A atuação da ONG Exodus Road e de órgãos internacionais
A Exodus Road é uma organização dedicada ao resgate de vítimas de tráfico humano ao redor do mundo. A instituição trabalha em parceria com forças policiais e governos para desmantelar essas quadrilhas e libertar pessoas mantidas em cativeiro.
Além da Exodus Road, agências internacionais como a Interpol e a Organização Internacional para as Migrações (OIM) atuam no combate ao tráfico de pessoas. O trabalho dessas instituições envolve resgate, reabilitação e prevenção para evitar que mais indivíduos sejam vítimas desse tipo de crime.
A luta contra o tráfico humano
O tráfico humano é um problema global que exige esforços conjuntos de governos, ONGs e sociedade civil. Para reduzir os casos, é essencial que haja mais conscientização e fiscalização.
Medidas que podem ajudar no combate ao tráfico humano:
- Campanhas de conscientização: divulgar os riscos e os métodos usados pelos criminosos.
- Monitoramento de recrutadores: fiscalização mais rígida sobre empresas que oferecem empregos internacionais.
- Apoio às vítimas: programas de reabilitação e reinserção social.
- Ações diplomáticas: colaboração entre países para investigar e punir responsáveis.

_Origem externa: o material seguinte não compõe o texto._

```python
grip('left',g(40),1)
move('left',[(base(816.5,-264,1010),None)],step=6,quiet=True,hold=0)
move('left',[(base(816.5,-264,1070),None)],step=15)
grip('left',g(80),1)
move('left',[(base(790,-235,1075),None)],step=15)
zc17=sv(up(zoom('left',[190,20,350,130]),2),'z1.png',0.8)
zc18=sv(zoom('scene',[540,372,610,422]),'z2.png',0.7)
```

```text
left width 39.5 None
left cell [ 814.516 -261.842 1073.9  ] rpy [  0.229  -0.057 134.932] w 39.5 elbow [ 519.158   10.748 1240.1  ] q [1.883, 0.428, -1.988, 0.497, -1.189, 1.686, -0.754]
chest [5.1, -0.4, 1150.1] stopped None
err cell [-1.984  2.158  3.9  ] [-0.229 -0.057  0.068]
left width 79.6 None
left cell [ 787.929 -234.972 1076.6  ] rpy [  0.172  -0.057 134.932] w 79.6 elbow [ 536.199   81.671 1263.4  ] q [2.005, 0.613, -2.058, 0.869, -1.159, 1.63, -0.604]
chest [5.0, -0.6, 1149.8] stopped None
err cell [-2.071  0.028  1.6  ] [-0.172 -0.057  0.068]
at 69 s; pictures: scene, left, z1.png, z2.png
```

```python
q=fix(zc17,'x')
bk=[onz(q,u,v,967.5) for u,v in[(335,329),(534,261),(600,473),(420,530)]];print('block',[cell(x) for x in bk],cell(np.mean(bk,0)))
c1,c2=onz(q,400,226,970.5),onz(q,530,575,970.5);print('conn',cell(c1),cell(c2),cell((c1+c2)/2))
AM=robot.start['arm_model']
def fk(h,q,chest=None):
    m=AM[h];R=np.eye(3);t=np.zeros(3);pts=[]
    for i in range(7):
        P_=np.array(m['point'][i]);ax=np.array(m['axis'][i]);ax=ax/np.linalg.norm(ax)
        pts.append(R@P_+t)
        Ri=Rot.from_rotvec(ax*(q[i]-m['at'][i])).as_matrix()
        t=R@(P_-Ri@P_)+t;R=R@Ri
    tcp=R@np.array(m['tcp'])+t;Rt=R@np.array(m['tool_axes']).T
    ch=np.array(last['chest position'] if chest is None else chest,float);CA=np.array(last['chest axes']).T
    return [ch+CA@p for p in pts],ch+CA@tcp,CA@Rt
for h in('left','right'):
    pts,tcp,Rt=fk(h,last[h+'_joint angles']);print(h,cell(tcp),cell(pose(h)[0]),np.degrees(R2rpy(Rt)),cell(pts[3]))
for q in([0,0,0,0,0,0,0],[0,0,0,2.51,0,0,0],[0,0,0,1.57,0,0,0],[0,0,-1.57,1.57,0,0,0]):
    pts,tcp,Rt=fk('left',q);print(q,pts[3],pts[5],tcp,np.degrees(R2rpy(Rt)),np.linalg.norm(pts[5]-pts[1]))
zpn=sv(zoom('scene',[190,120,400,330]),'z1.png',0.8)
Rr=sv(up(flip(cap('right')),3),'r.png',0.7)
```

O impacto emocional e a recuperação das vítimas
Além das marcas físicas, as vítimas de tráfico humano carregam traumas psicológicos significativos. Muitos sofrem com estresse pós-traumático, ansiedade e depressão após a experiência.
Por isso, após o resgate, é fundamental que essas pessoas tenham acesso a acompanhamento psicológico e apoio de profissionais especializados. A reintegração à vida cotidiana pode ser um processo longo, e o suporte da família e da comunidade é essencial.
O que fazer para se proteger de golpes semelhantes
Para evitar cair em armadilhas de tráfico humano, é importante tomar algumas precauções antes de aceitar propostas de trabalho no exterior:
- Verificar a procedência da oferta de emprego.
- Consultar órgãos governamentais e embaixadas sobre a empresa contratante.
- Desconfiar de promessas muito vantajosas.
- Evitar viajar para países desconhecidos sem informações detalhadas.
- Manter contato frequente com familiares ao viajar para o exterior.
O caso de Phelipe e Luckas reforça a necessidade de mais atenção e fiscalização sobre o tráfico humano. Embora tenham conseguido escapar, muitos ainda permanecem reféns dessas organizações criminosas.